Signed in 1933, the New Deal legislation ushered in public works projects across the country, providing needed investment into the economy and putting people to work amid the Great Depression. From 1933 to 1935, a total of $3.3 billion (equal to $63 billion today) was spent to build more than 35,000 projects, many of which were very large, including bridges, airports, dams, hospitals, schools, and roads.

Hoover Dam, completed in 1936, is arguably the most well-known of infrastructure projects of this period. Though construction work started in 1931, the project put over 21,000 people to work during its duration.

The 1930s were a golden age of infrastructure investment, and the Golden Gate Bridge one of those enduring landmarks of the period. Construction on the famous suspension bridge began in 1933 and was finished in 1937. Just a few miles down the San Francisco Bay, the Oakland-San Francisco Bay Bridge, larger and with more vehicular traffic, opened in 1936. SAME member Ralph Tudor, in fact, after whom the Society’s Tudor Medal (for outstanding contributions to engineering by a Young Member) is named, was intimately involved in the planning, design and construction of the Bay Bridge, and wrote about it in TME.

Other notable public works projects of the 1930s include Grand Coulee Dam, Lincoln Tunnel, locks and dams on the Upper Mississippi River, and the Overseas Highway, connecting Key West to the Florida mainland.

Some 75 years later, in the Great Recession period (2008-2010), infrastructure investment by the federal government on a significant scale returned in order to spur economic activity and put people back to work. Many federal agencies that are engaged with SAME, including the U.S. Army Corps of Engineers and General Services Administration, had significant increases in workload and requirements and turned to the A/E/C industry to execute the work. The American Recovery & Reinvestment Act, signed in February 2009, included over $105 billion in transportation, water, environment, and public lands projects.
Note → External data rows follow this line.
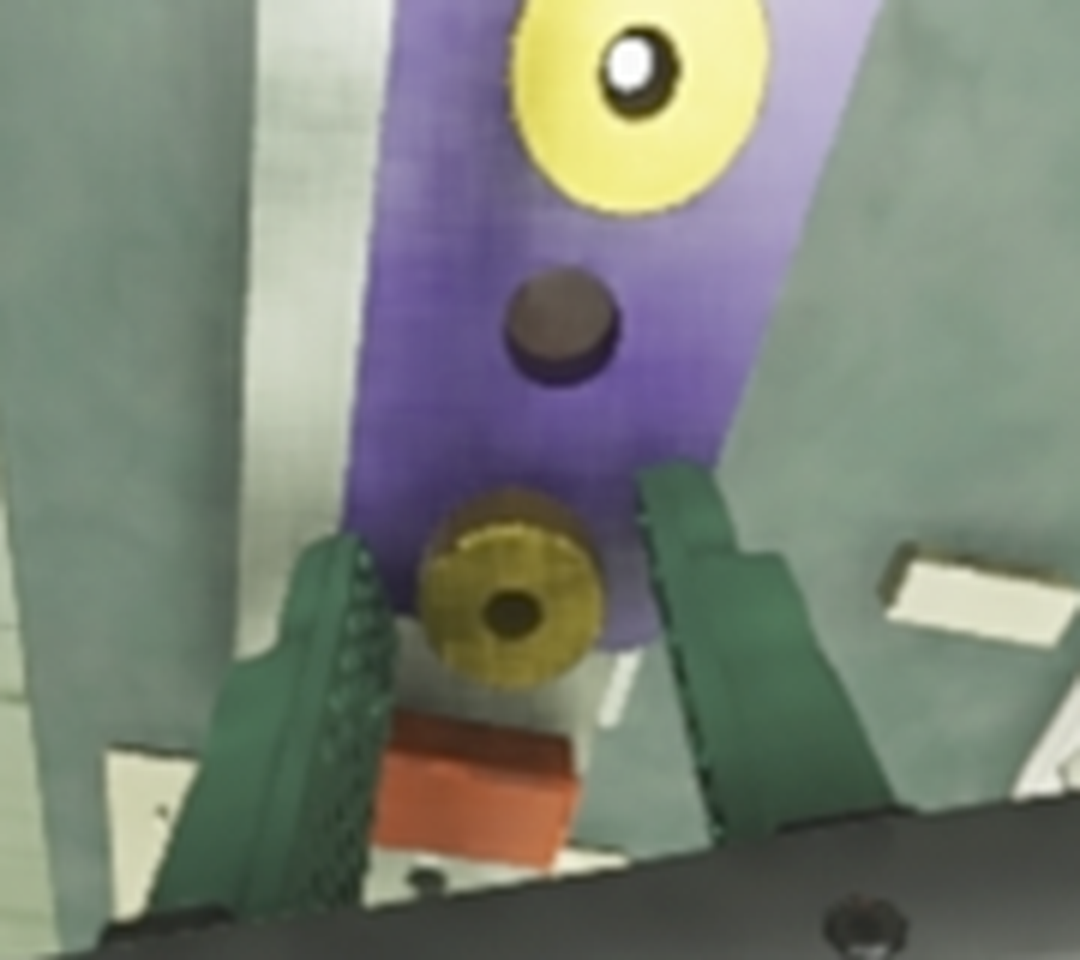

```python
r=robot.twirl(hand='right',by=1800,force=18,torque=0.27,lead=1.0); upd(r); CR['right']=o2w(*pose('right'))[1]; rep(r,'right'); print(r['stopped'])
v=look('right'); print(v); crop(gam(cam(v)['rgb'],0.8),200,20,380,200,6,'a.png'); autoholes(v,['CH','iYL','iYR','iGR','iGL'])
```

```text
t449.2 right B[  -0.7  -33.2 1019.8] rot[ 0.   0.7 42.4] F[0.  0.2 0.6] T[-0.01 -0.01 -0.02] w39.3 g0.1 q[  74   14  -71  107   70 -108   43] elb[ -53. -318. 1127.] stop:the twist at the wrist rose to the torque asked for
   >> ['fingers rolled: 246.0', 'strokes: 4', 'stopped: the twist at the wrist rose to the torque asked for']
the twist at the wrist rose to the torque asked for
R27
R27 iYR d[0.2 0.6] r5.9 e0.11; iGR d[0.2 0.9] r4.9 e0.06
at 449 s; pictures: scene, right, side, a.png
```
Hundreds of SAME Sustaining Member companies supported the Recovery Act spending; and the investment also drew many companies into the federal sector, increasing the overall capacity of the available engineering community supporting national security-related infrastructure challenges.

Yes, SAME was formed to increase the ability of military and industry to learn from each other and know each other’s requirements to ensure greater preparedness in the event of conflict. But this collaboration also would be invaluable far away from the battlefield, as industry firms raised their hand in the 1930s and throughout the decades since, to build essential infrastructure that would help transport goods, protect communities from flood, increase access to communications systems and networks, and ensure a ready and able industrial base capable of pivoting to meet the national security needs of the day.


The Society of American Military Engineers is now 100. Founded in 1920, in the interests of patriotism and national security, the organization has never wavered from a vow to support the needs of the United States and strengthen the profession of engineering. As was stated in the inaugural issue of The Military Engineer a century ago: “this Society will serve no selfish purpose.”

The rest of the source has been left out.